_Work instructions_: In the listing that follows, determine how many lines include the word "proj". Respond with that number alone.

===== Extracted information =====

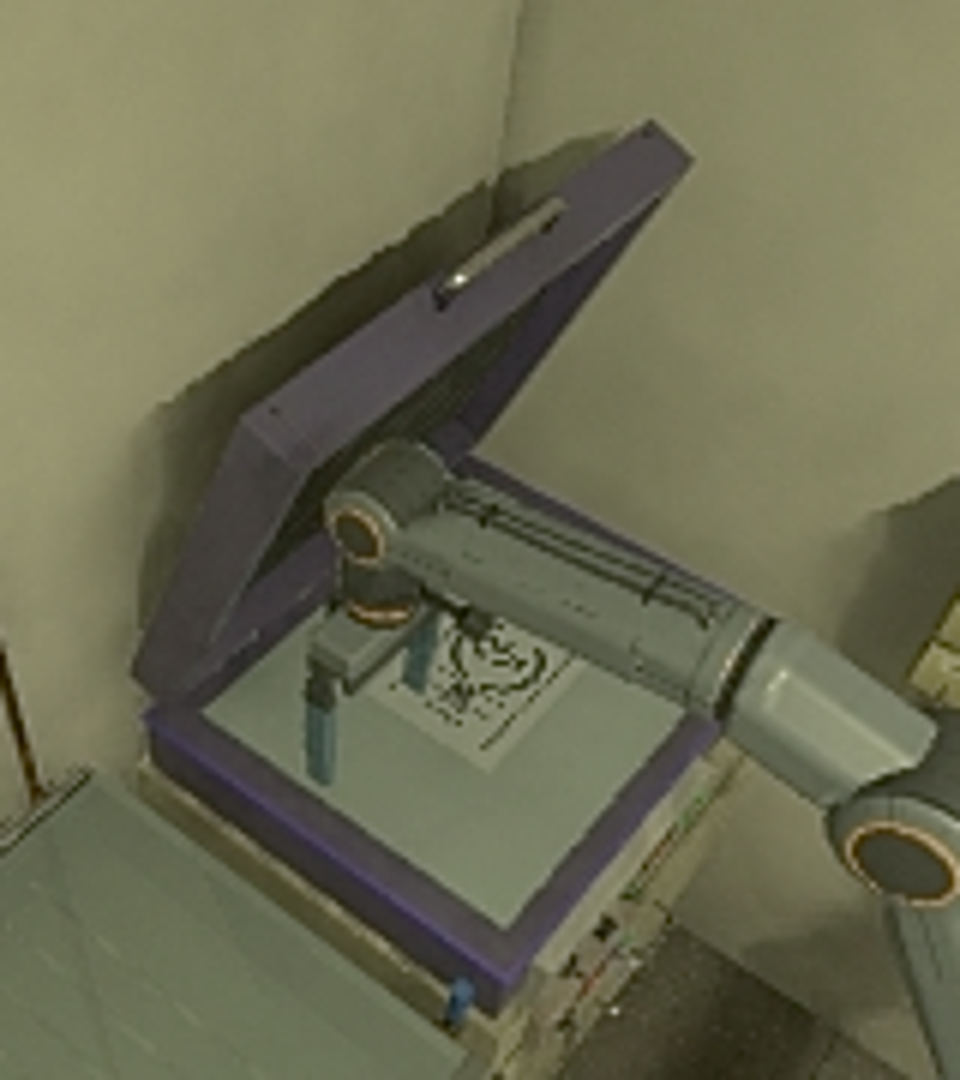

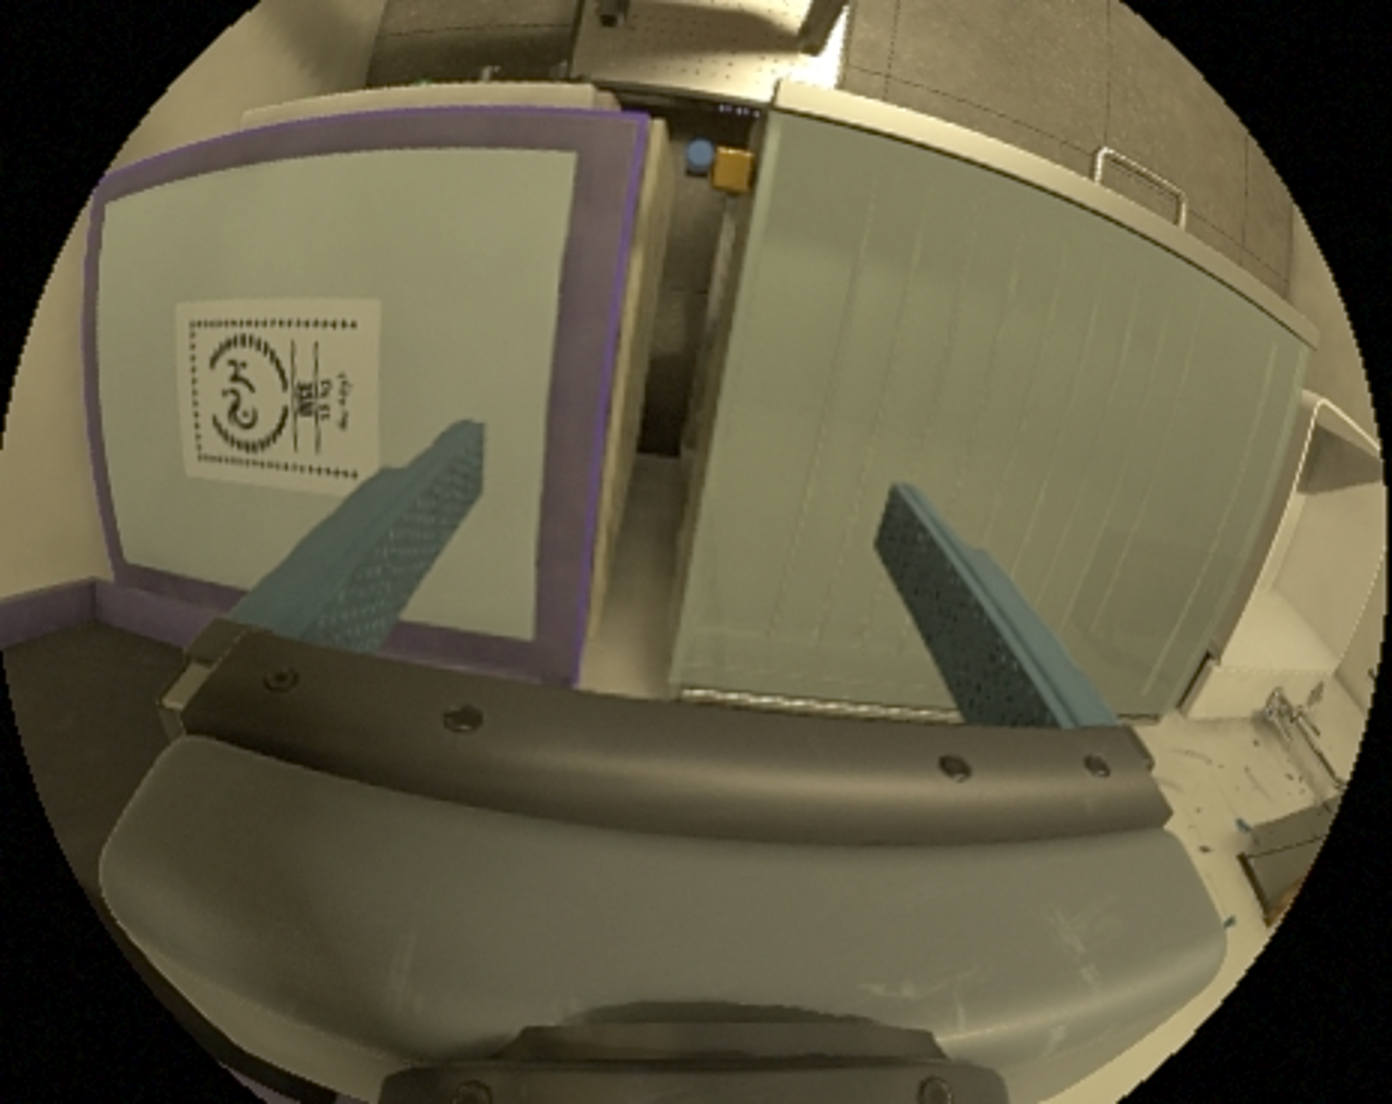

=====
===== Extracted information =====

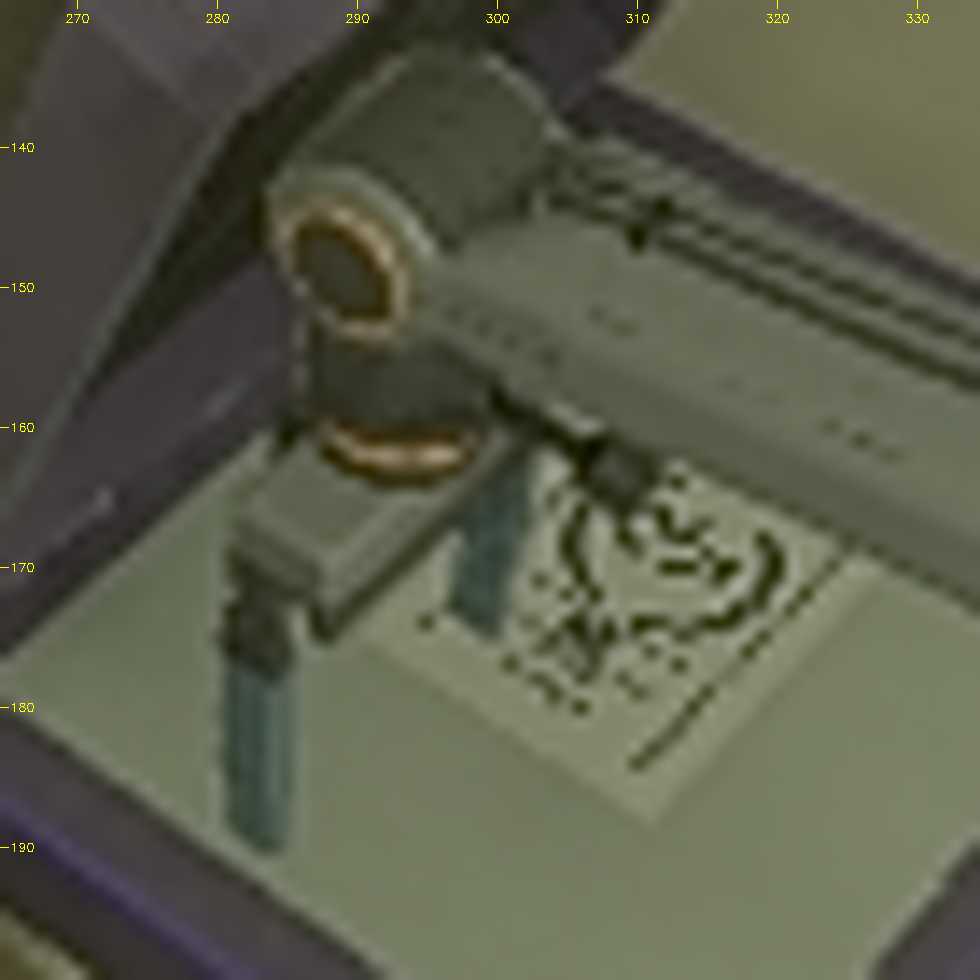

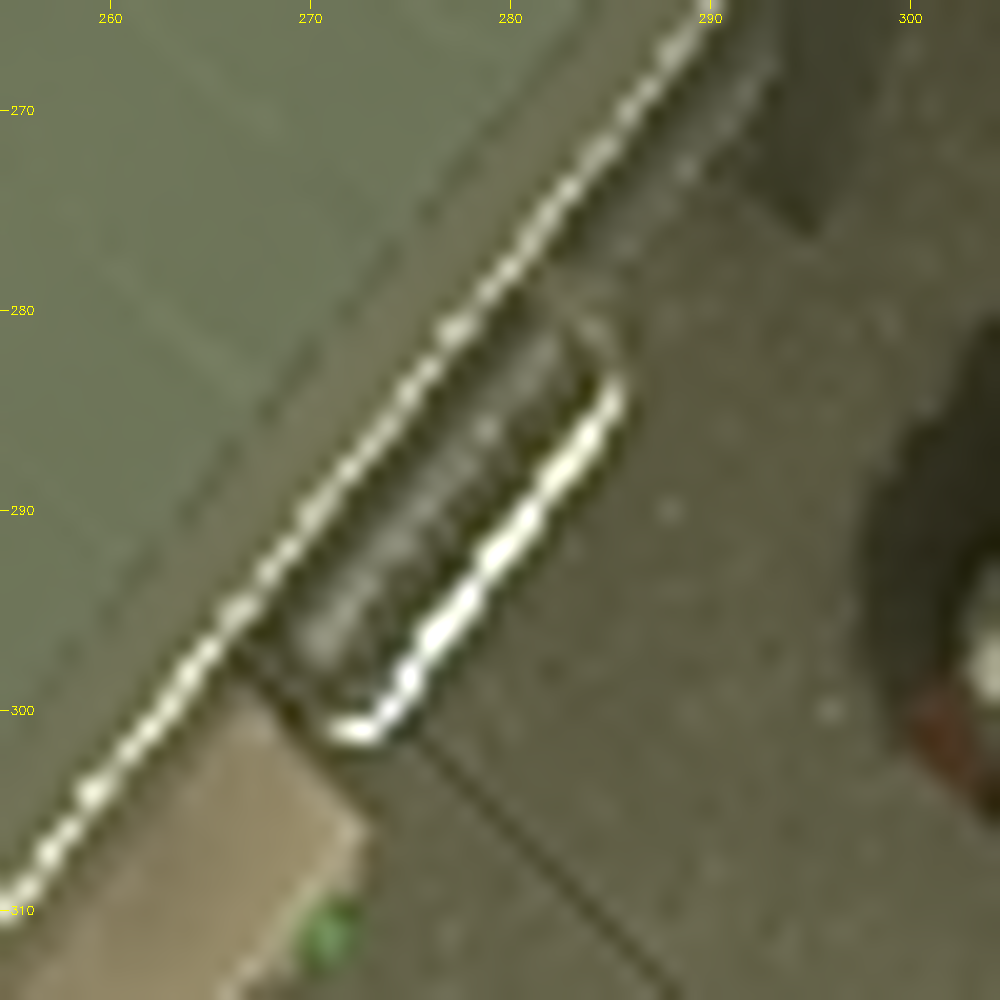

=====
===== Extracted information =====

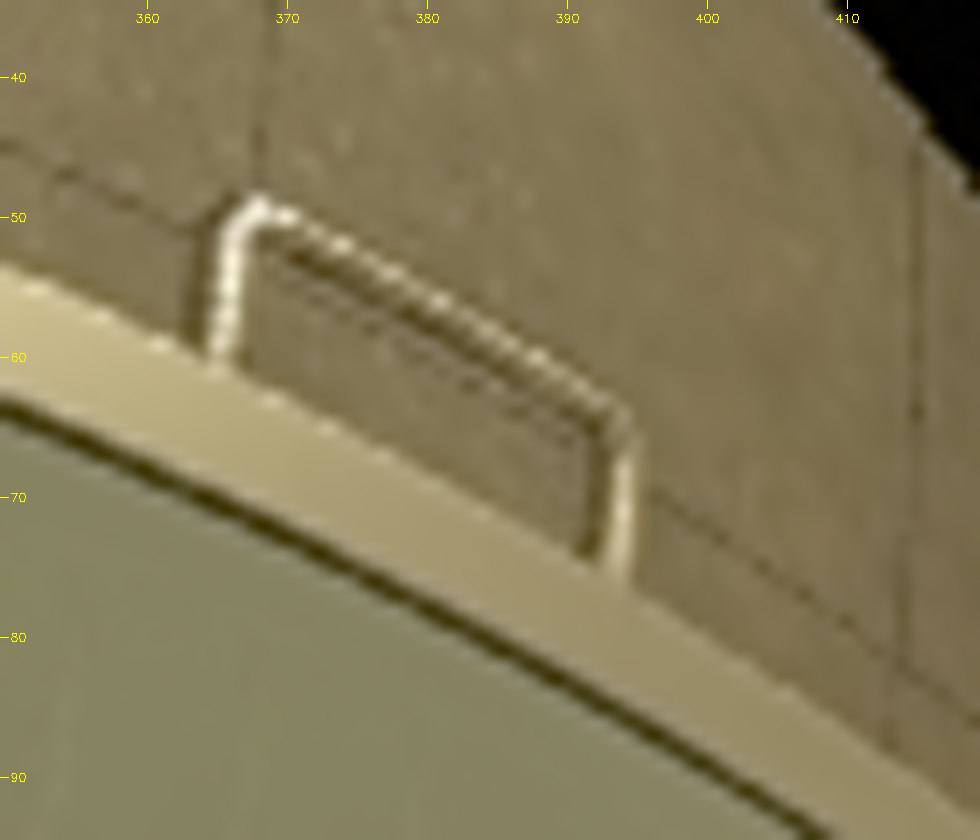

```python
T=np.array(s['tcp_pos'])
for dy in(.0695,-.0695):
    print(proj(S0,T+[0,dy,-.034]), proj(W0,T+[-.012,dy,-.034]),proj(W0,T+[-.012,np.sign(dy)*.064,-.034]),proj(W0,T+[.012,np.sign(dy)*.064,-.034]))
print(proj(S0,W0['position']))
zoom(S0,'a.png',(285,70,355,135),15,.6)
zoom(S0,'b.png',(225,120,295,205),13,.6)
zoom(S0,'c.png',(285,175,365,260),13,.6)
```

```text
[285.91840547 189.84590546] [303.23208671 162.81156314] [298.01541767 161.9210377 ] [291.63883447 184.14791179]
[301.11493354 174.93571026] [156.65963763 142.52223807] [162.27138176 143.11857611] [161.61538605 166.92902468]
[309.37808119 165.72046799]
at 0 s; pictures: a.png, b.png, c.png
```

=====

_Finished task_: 2